CAPTURE: Carotid Stenting in the “Real World”

Summary

For patients at high risk of complications with standard surgical endarterectomy therapy, carotid stenting with distal embolic protection yields low event rates and low incidence of device failure, according to the results of CAPTURE (Carotid ACCULINK/ACCUNET Post Approval Trial to Uncover Rare Events).

  • clinical trials
  • interventional

For patients at high risk of complications with standard surgical endarterectomy therapy, carotid stenting with distal embolic protection yields low event rates and low incidence of device failure, according to the results of CAPTURE (Carotid ACCULINK/ACCUNET Post Approval Trial to Uncover Rare Events).

Carotid artery disease accounts for about 25% of the strokes reported in the US, stated CAPTURE investigator William Gray, MD, associate professor of clinical medicine at Columbia University Medical Center. CAPTURE is a post-market FDA-mandated registry of the Guidant RX Acculink Carotid Stent System with the RX Accunet Embolic Protection System. The purpose of which is to evaluate “real-world” use of the devices and to monitor malfunctions. The trial registry now includes 2500 patients enrolled at 188 centers treated by 240 physicians with moderate levels of experience. The primary endpoint is the composite of death, stroke or myocardial infarction (MI), at 30 days after stent placement Gray said.

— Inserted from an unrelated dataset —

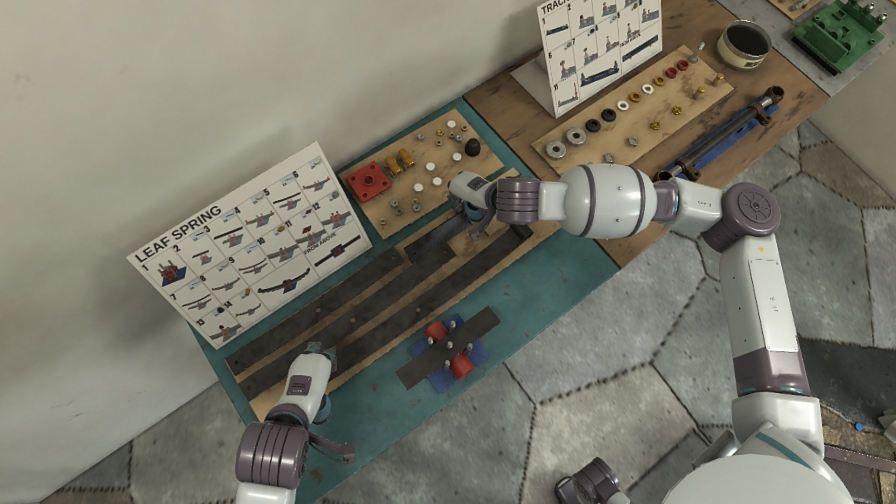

The preliminary report of 1600 patients from CAPTURE presented at last year's Transcatheter Cardiovascular Therapeutics meeting suggested that carotid artery stenting improves outcomes in this high-risk population of patients with plaque build-up in the arteries supplying blood to the brain. In this earlier analysis, the primary combined endpoint occurred in 5.7% of patients.

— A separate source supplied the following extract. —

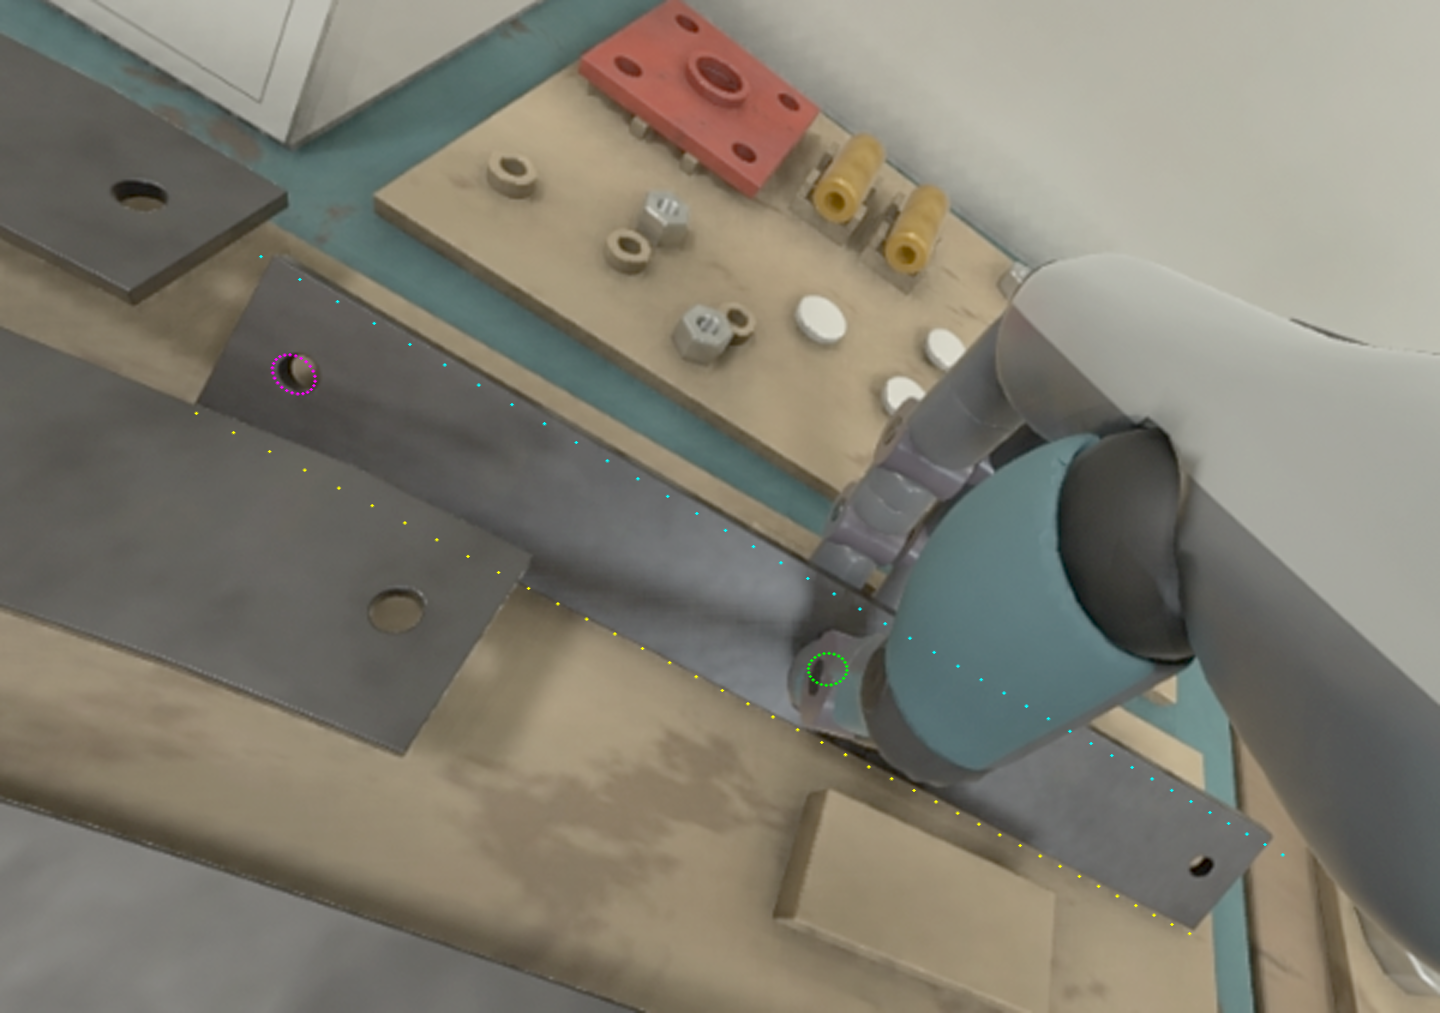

“A nearly 3% reduction in primary combined endpoint compares favorably to the 8.3% event rate in the pivotal nonrandomized ARCHER (ACCULINK for Revascularization of Carotids in High-Risk Patients) trial leading to FDA approval for the Guidant device,” Gray stated. This difference was primarily due to lower rate of myocardial infarction in asymptomatic lower risk patients. In addition it compares favorably to the 14.5% event rate in high risk patients in the surgical trials. Asymptomatic patients appeared to benefit, with a combined 4.5% incident rate at 30 days and risk of stroke of 3.5%. Acceptable event rates for asymptomatic patients is under 3%. Risk for patients <80 years was 3.5%, a rate comparable to endarterectomy rates in low risk patients over the last decade. Risk for those 80 years was higher, but similar regardless of symptom status, Gray said. Patients with diabetes, smokers and females all had relatively low risk of stroke/death/MI. Low event rates were also in centers with low procedure volume.

Device malfunctions were few (0.2%), and none occurred after the filter was modified halfway through CAPTURE. Gray noted that while asymptomatic high-risk patients are not covered for carotid stenting under CMS (The Center for Medicare & Medicaid Services) he anticipates reassessment by CMS based on these results.

“The transfer of carotid stenting technology from clinical trial sites to clinical practice sites appears to have been successful with the same, or even better, outcomes in the clinical setting,” Gray concluded.